Genuine Parts Co GPC reported third-quarter (Q3) FY23 sales growth of 2.6% year-on-year to $5.82 billion, missing the analyst consensus estimate of $5.92 billion.
The company attributed the sales growth to an 0.5% increase in comparable sales and a 1.7% benefit from acquisitions.
Automotive Group sales grew 3.9% Y/Y. This segment's profit margin remained flat at 8.9%.
Sales for the Industrial Parts Group rose 0.6%, and the segment's profit margin expanded 180 basis points to 12.9%.
Adjusted EPS of $2.49 beat the analyst consensus of $2.40.
Gross profit increased 6.5% Y/Y to $2.1 billion. Selling, administrative and other expenses were $1.6 billion, an 6.4% rise Y/Y.
Cash and equivalents totaled $654.6 million as of Sept. 30. Net cash generated from operating activities for the nine months totaled $1.1 billion.

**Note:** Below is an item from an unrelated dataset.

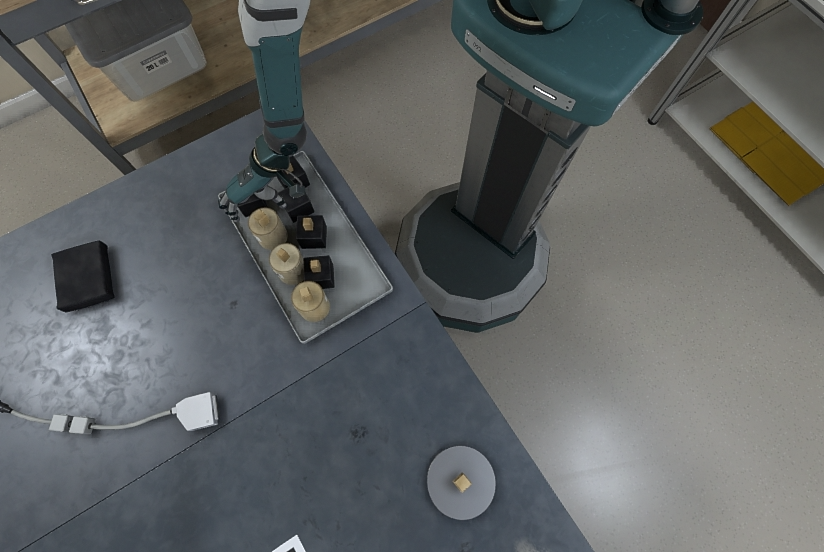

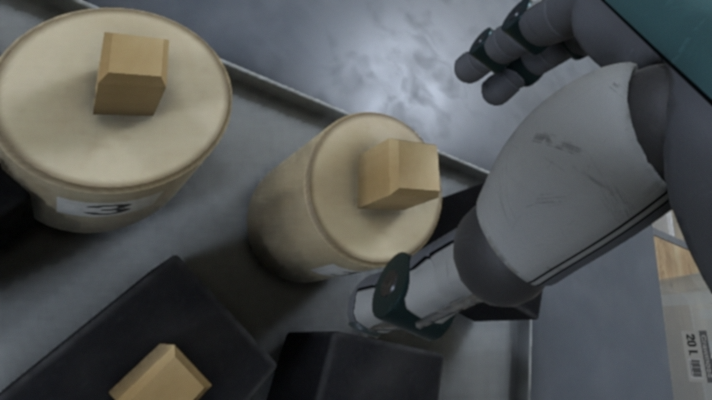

"Our third quarter performance was highlighted by double-digit earnings growth, driven by benefits from the mix and geographic diversity of our businesses as well continued progress on our strategic initiatives," said CEO Paul Donahue.
Outlook: Genuine Parts reaffirms FY23 revenue growth outlook of 4% - 6%.
It raised FY23 adjusted EPS outlook from $9.15 - $9.30 to $9.20 - $9.30 versus the consensus of $9.23.
The company expects FY23 free cash flow of $900 million - $1.0 billion and an operating cash flow of $1.3 billion - $1.4 billion.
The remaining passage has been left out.